Inmate Billy Ray Irick, 59, received a three-drug injection at a maximum-security prison in Nashville and was pronounced dead at 7:48 p.m., authorities said. He was convicted in 1986 in the death of Paula Dyer, a Knoxville girl he was babysitting.
The blinds between a witness room and the execution chamber were opened at 7:26 p.m. Thursday and Irick could be seen through glass windows. Asked if he had any words before the lethal chemicals began flowing, Irick at first appeared to sigh and say “no.” But then he said, “I just want to say I’m really sorry and that, that’s it.”

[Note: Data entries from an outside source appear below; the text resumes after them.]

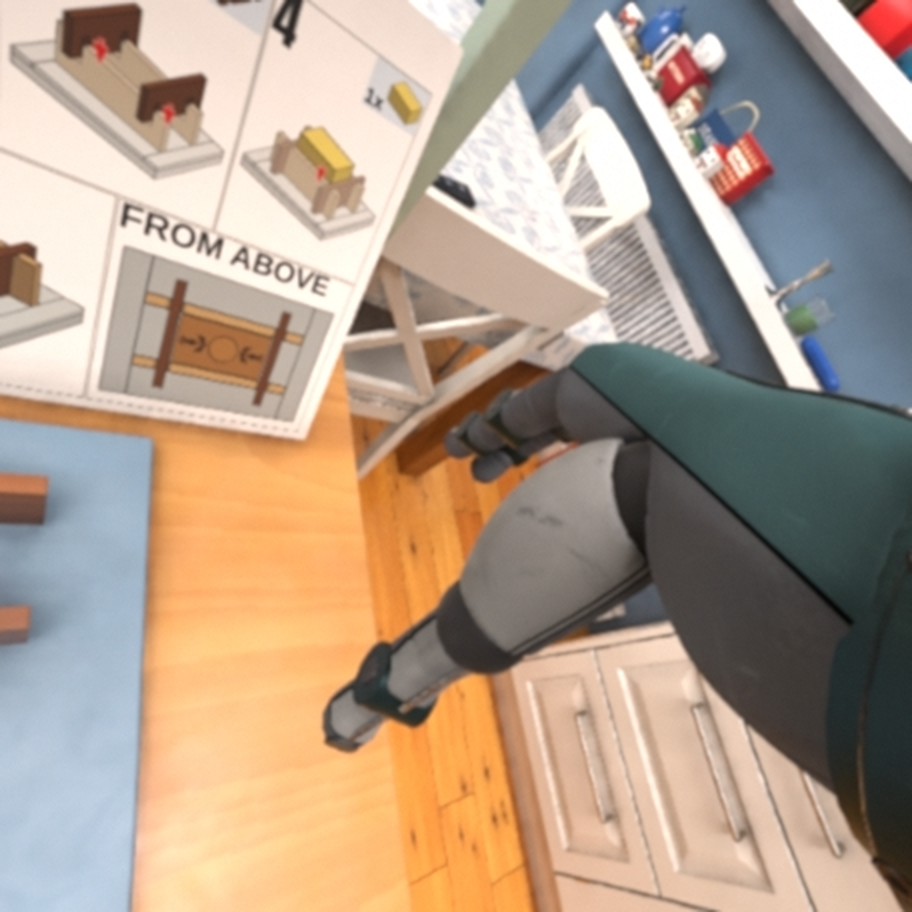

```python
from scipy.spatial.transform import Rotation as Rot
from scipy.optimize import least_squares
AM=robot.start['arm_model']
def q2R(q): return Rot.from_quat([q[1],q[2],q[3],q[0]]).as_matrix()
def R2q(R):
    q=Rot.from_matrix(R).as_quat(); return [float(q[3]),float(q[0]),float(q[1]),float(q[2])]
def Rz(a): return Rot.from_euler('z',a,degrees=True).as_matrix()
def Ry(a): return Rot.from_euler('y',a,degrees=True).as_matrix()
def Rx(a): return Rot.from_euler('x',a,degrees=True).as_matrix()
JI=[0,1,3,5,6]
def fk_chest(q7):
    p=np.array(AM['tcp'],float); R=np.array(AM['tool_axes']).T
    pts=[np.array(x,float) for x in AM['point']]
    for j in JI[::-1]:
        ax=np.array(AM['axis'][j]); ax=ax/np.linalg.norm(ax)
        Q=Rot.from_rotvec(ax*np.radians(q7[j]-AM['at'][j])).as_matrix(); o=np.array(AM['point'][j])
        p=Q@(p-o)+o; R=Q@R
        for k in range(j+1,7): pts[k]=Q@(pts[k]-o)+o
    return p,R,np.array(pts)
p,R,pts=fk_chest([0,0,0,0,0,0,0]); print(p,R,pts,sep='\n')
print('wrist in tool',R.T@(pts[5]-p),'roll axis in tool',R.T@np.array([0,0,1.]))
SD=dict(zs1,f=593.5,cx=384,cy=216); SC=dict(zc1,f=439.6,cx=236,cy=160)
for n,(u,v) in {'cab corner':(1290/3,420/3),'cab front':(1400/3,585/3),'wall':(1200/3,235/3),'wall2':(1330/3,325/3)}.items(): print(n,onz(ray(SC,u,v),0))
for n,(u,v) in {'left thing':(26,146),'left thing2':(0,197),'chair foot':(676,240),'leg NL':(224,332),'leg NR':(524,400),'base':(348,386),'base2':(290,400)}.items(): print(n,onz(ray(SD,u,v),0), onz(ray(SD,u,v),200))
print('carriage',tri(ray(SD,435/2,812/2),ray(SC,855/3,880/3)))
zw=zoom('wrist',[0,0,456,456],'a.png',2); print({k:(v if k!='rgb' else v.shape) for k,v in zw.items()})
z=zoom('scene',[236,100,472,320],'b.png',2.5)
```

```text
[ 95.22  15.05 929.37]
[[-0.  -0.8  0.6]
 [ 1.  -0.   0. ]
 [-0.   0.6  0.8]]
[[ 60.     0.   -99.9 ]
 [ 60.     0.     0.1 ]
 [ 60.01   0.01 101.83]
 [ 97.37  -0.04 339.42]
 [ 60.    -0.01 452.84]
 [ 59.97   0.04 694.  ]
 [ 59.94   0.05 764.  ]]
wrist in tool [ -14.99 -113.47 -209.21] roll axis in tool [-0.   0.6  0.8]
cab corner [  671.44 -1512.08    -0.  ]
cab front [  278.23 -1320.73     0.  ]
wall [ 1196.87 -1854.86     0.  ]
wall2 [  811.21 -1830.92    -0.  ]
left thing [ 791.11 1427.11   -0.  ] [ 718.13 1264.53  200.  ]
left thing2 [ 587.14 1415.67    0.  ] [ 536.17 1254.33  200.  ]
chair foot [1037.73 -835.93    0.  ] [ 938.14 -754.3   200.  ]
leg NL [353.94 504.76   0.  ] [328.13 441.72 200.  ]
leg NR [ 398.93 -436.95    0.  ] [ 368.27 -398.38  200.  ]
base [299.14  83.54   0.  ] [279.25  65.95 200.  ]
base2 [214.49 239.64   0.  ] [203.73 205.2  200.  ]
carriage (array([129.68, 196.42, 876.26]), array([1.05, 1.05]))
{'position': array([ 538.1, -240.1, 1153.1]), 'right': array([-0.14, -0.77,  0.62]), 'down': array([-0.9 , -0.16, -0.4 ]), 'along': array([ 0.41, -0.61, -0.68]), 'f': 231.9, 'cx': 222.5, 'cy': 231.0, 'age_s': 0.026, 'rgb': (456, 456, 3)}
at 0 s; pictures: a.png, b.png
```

Then the execution proceeded. A minute later, his eyes closed. Snoring and heavy breathing were heard. At 7:34 p.m., there was coughing, huffing and deep breaths. An attendant began yelling “Billy” and checked the inmate and grabbed his shoulder, but there didn’t seem to be any reaction. Two minutes later, Irick was not making any noise and he was soon after pronounced dead.

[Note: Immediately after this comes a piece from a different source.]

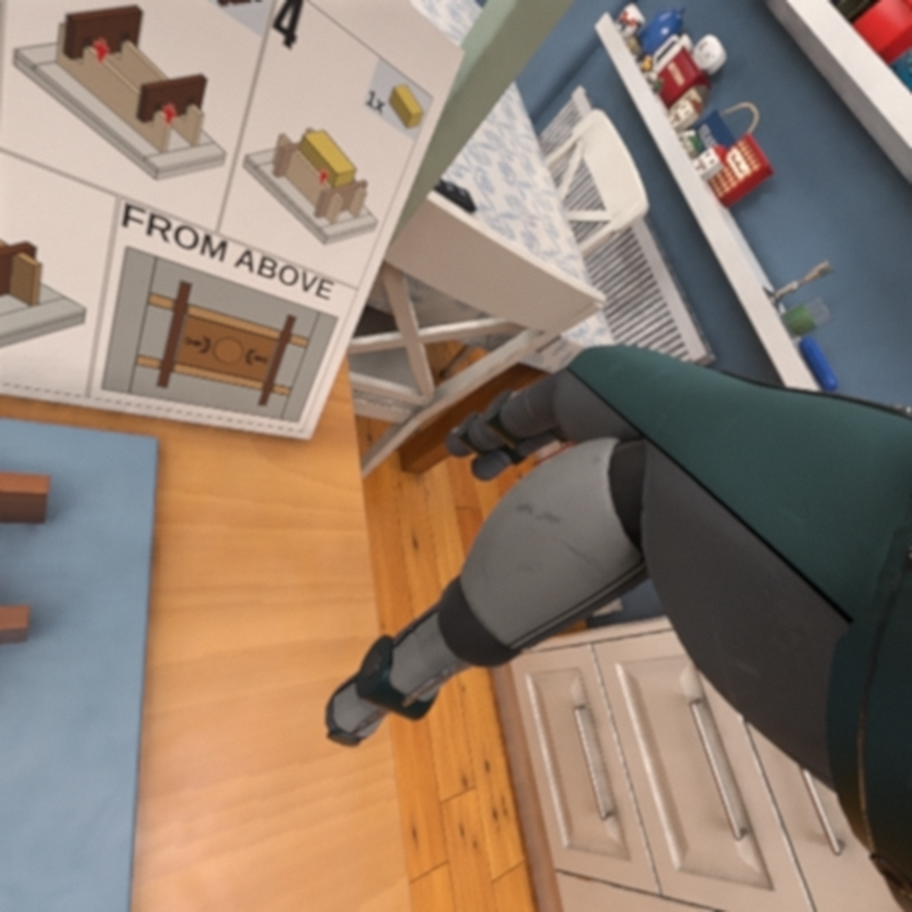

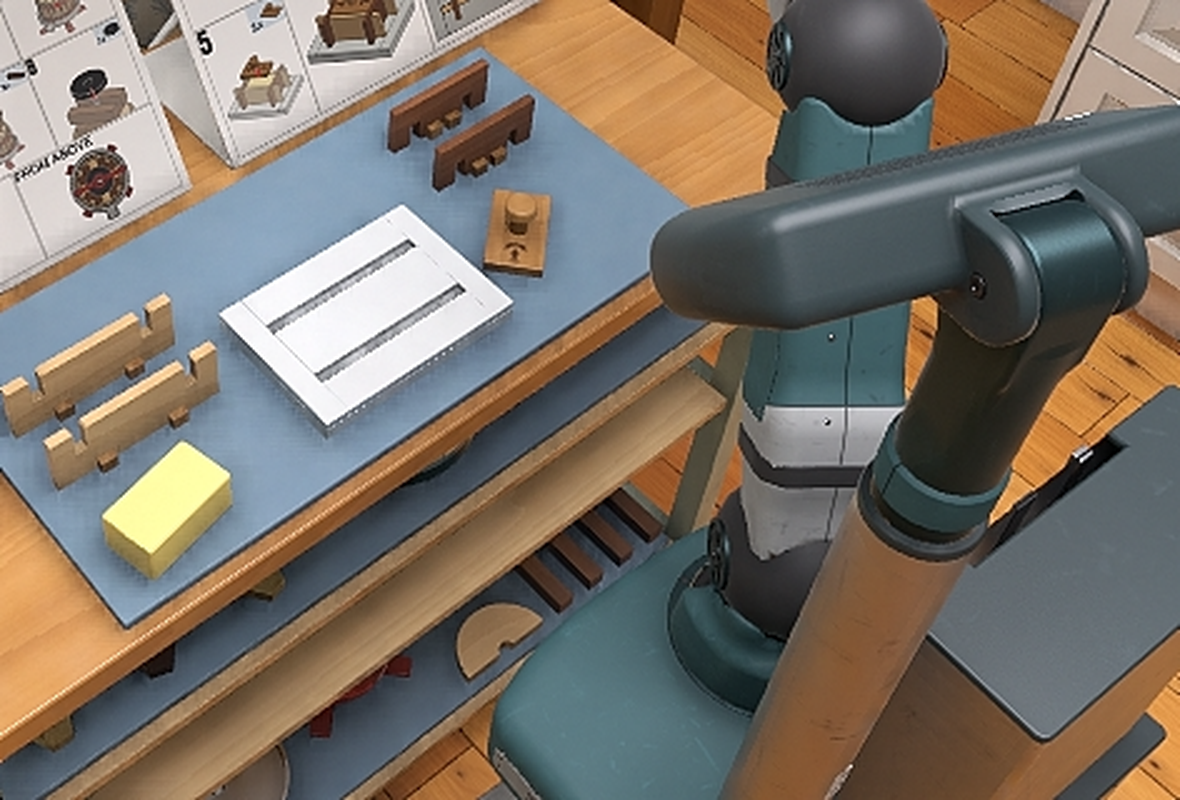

Hours earlier Thursday, the U.S. Supreme Court cleared the way for the execution, denying Irick’s request for a stay. But Justice Sonia Sotomayor issued a blistering dissent, recounting details from a recent state court trial of a case brought by inmates contesting Tennessee’s execution drugs.
It was the first execution in Tennessee since December 2009, when inmate Cecil Johnson received a lethal injection for the 1980 killings of three people during a Nashville convenience store robbery. Since then, the state has endured legal challenges and difficulties finding execution chemicals such, including its previous drug pentobarbital.